“The biggest problem with this deafening, joyless cash-dash is the eponymous presenter”
Beast Games, Amazon Prime Video
“The biggest problem with this deafening, joyless cash-dash is the eponymous presenter. Mr Beast is James Stephen Donaldson, a 26-year-old North Carolina university dropout who made his name posting stunts on YouTube (including a video where he spent an entire day counting to 100,000). That brash, shouty persona – he is evidently unfamiliar with the concept of an “indoor voice” – may go down a treat on social media. Under the withering lights of a TV studio, his dorky anti-charisma creates a huge void which the flashy production values (and Prime Video’s $100 million budget) cannot fill.”

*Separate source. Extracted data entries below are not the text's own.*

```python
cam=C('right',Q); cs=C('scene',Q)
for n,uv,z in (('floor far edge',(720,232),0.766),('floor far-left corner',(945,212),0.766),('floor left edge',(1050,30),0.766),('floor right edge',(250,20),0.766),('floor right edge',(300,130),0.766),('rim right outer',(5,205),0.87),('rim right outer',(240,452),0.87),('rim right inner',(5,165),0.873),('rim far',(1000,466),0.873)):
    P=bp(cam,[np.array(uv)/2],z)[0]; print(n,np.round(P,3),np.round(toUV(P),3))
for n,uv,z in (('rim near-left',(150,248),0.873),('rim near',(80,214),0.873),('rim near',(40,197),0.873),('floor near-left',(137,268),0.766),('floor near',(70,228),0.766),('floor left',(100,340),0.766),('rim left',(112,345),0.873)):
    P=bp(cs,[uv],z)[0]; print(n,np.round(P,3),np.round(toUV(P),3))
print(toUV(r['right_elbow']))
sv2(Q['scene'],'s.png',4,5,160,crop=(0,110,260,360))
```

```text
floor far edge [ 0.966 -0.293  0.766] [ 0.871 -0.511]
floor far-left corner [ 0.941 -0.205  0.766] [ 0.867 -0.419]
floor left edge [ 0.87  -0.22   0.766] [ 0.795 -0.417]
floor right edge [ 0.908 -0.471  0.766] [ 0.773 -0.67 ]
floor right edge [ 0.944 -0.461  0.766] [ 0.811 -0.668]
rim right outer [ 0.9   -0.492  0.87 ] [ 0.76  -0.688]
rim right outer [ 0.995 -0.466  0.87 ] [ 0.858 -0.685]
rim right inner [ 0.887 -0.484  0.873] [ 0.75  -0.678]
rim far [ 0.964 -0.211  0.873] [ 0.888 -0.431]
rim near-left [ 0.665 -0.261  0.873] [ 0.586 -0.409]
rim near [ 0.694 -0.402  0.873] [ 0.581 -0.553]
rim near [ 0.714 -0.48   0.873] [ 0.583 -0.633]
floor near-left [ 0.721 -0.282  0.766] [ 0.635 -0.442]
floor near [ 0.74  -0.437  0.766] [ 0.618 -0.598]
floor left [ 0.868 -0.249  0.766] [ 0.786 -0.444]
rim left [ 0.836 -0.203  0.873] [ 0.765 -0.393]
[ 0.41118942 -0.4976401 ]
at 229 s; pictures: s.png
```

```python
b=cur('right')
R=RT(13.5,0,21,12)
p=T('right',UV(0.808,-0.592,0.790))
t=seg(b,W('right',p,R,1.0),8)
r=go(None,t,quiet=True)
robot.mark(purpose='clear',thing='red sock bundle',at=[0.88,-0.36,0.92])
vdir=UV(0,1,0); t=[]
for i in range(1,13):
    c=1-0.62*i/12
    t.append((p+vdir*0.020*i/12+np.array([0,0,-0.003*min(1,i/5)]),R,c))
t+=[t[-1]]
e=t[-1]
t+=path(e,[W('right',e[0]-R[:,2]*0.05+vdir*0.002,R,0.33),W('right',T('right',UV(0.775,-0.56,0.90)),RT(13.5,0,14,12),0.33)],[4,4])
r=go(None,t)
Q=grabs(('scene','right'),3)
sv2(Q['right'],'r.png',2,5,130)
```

The Great British Sewing Bee Celebrity Christmas Special, BBC1
“It was a very jolly programme, though, with most of the humour coming not from the host Sara Pascoe but the comedian Fatiha El-Ghorri. “If you look in the bin there, you’ll find my will to live,” she said at one point. There was also humour from Charlotte Crosby, who found celebrity via Geordie Shore and has naturally funny bones, revealing that she had ironed her skirt that morning with her hair straighteners and thought ironing clothes was a “thing of the past”. Hear, hear. I rarely iron anything. Esme Young was in a playful mood. “I love a Christmas sausage,” she said. Steady on, Esme.”
Miracles, Sky Max
“Miracles roams the same emotional terrain as Noel’s Christmas Presents used to do at this time of year, before Edmonds found cosmic ordering and a higher calling. The big difference – which becomes increasingly conspicuous as the programme goes on – is that the good people and the charities to which they are dedicated do not get any reward other than being shown a few magic tricks. This feels unmistakably off. The feeling crystallises – for this viewer at least – into marked dissatisfaction when, at the end of the final (spectacular) stunt, involving Frayne walking on empty air between a building and a huge Christmas tree to light the latter, the assembled good people are given presents that turn out to be wooden boxes inscribed with inspirational messages. It leaves a mean, sour taste in the mouth. It would have cost so little to end things differently.”